The old school, where grandfather Flint had been trustee, had burned and a new one had been built in the mid 1920’s. Due to the overflow of students, the first grades were housed in an old single-walled board-and-batten shack at the rear of the school property with a kerosene stove for heat.

My preschool years were spent on the sprawling ranch with my younger brother and the dog, so seeing all of these young people gathered in this one room was a new experience. I was an oddball. I wasn’t Portuguese or Japanese, as were most of the students. Their parents came from another land and spoke a second language. What was I? Where did we come from? Why didn’t we speak another language? Why didn’t we go to the old Mission to church on Sunday where all the Portuguese went? Answers to my questions were vague. Mother’s reply was that her father said he was a blue-blooded Yankee and a Republican. Father said his people were Scotch-Irish and English and came to California on the California Trail, Oregon Trail, and the Santa Fe Trail in covered wagons. How did we all get together in San Benito County [Monterey County until 1874]? My search began.

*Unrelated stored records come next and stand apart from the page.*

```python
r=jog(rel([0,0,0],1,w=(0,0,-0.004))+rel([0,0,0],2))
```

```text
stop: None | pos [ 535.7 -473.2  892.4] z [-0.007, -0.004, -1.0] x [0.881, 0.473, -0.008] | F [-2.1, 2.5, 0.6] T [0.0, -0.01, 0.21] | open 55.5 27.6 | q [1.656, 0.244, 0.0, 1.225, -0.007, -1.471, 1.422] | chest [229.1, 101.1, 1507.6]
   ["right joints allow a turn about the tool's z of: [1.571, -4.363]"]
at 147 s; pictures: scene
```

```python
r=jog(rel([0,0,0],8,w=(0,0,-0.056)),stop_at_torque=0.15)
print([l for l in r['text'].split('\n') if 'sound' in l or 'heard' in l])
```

I found that all our ancestors had come to America beginning nearly 400 years ago in the 17th, 18th and 19th centuries. Those who came to California in the 20th century came by ship through the Panama Canal or overland—Breen (1847), Flint (1849), Chambers (1853), Cullumber (1856).

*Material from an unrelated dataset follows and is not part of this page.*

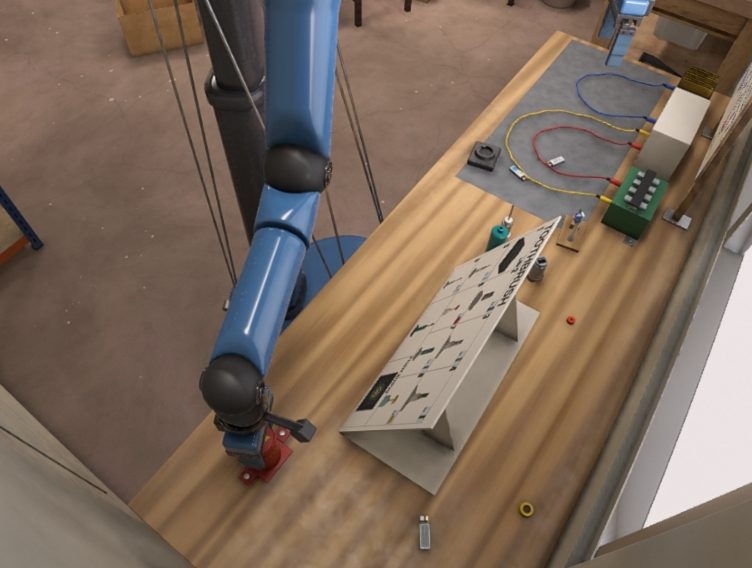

“Old bar hunter” Henry S. Chambers of Bitterwater/ Hernandez, California, Joe’s great grandfather

“Old bar hunter” Henry S. Chambers of Bitterwater/Hernandez, California, Joe’s great grandfather

Bar Hunter
Letter from William McHaley to his sister and brother-in-law, Jane and Harvey Akers, March the 25, 1870.

(Original spelling preserved. )

“Dear brother and sister. After waiting sontine for a ancer I take this opportunity of droping you a few lines to let you no about our bar fite. A grisely cild a cow for one ouf our nabers and me and Henry [Chambers] and three others tucke hit tracke and falered him about too miles found him in the brech. We got above when come a hole and we cud see him thru the bruch. Henery shot him down and he ran of in the brush. We falered him thru the bresh about a hundred yards, right thru the thicke bresh and we got rite one him before we node hit. He mad one Gumpe and lite rite on tope of Henry, then he gumpe on me and another man. The bresh was so thick that we cud not use our gunes. He hurte Henry very bad – bite him rite there in the lungs. He can’t move onley as he is lifted. We have had doctor Greenlefe to see him twist. I think that he by good treatment. The olde feler herte me prite bad. He bit me thrue the ankle and thrue the thy but nothing very dangres. I think I be all rit in two or three weekes….”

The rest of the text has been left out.